How Much Does a Night Guard Cost at the Dentist vs. Online? (2026 Price Guide)
Night Guard Quick Summary — Key Takeaways
- Dentist: $400–$800+. Same lab-made guard as online, plus chairside exam, impression appointment, and office overhead.
- Online dental lab (Clear Comfort): $159–$189. Same FDA-approved materials, same fabrication process, no office markup.
- OTC boil-and-bite: $15–$30. Not custom-fitted, wears out in months, not a real substitute for consistent grinding.
- Insurance: Coverage is inconsistent and often capped or excluded — don't assume it will offset the dentist premium.
- HSA/FSA: A custom night guard used to treat bruxism or TMJ is an IRS-qualified medical expense regardless of where you buy it, so you can use pre-tax dollars either way (GoodRx; Lively HSA/FSA eligibility list).
- Bottom line: You're not choosing between "good" and "cheap." You're choosing between paying for a delivery model or paying for the appliance itself.
The Short Answer
A night guard can cost $159 from a direct-to-consumer dental lab, or $400–$800+ from your dentist's office. Both options can produce a professional-grade, custom-fitted guard made from the same dental-lab materials. What you're actually paying for and what explains the price gap is the delivery model, not the product. Here's what that actually means in practice.
Reviewed by Dental Appliance Professionals
This article was reviewed by dental appliance professionals and oral health specialists experienced in custom night guard fabrication and long-term bruxism protection. Clear Comfort Night Guards uses FDA-approved materials commonly used in professional dental labs to create custom-fit appliances designed for durability, comfort, and balanced nighttime protection.
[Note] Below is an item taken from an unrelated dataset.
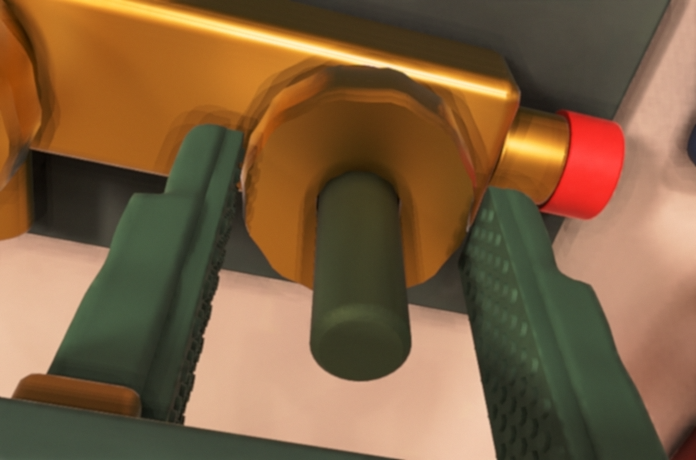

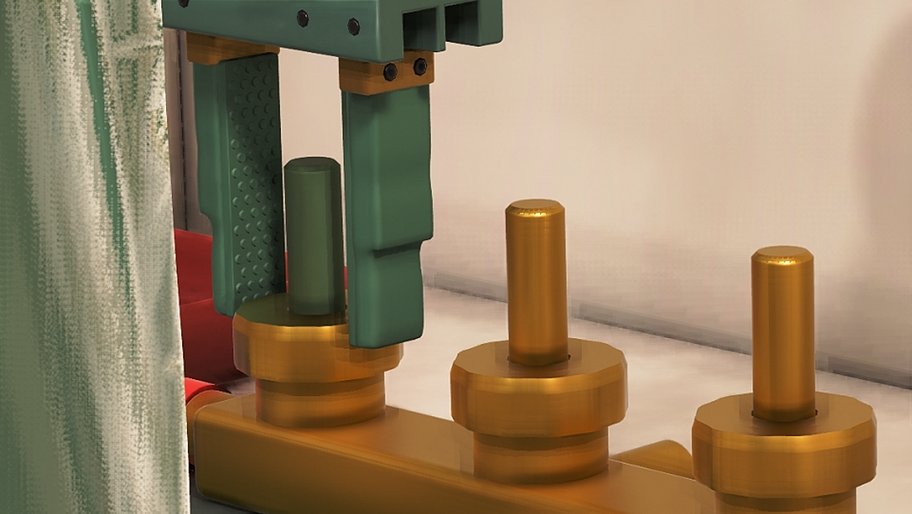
Pricing context in this guide reflects 2026 market data and published dental cost benchmarks from the American Dental Association (ADA) Health Policy Institute. Insurance coverage guidance references ADA dental plan frameworks and HSA/FSA eligibility standards published by the IRS.
What You Pay at a Dentist's Office
Typical Price Range: $400–$800+
A night guard ordered through your dentist involves:
- An in-office impression or digital scan
- A lab order sent to a dental fabrication facility (often outsourced)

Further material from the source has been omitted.